10.9.11

Somewhere in the production ladder of Quarantine 2, there was a coward.


I can't say if it was writer/director John G. Pogue, or one of the myriad producers or investors, but a mistake was made during the film's climax that compromises the effect they're going for. While not a found-footage film like the first one, Quarantine 2 elects to go first person for a theoretically tense sequence in the last act.

Obtaining a set of heat-vision goggles, the main character uses them to find her way through the theoretically pitch-black tunnel system.



I say theoretically because although, from a narrative standpoint, the tunnels are supposed to be completely black for a good reason - they're ten feet underground and have no power or lighting - this is how things actually look when the film cuts back from the goggles to a third-person perspective.



That right there is more visible than the daylight scenes of AVP2R.

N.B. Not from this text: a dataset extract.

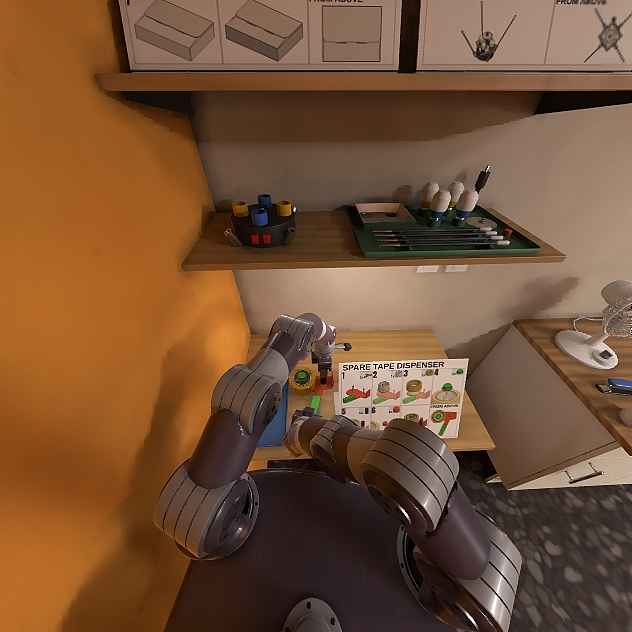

Why the fear, filmmakers? Did you really believe that the audience for your movie wouldn't accept five minutes shot from a first-person perspective? That the action would get confusing for them?

If that's the case, I feel like they're forgetting something - that the (theoretically successful, explaining the existence of this movie) first film was told entirely from a first-person perspective, and that all 80 minutes of its action were confusing.

Also, it looks ridiculous to have a person that we can clearly see-



Flailing around like she's in absolute darkness.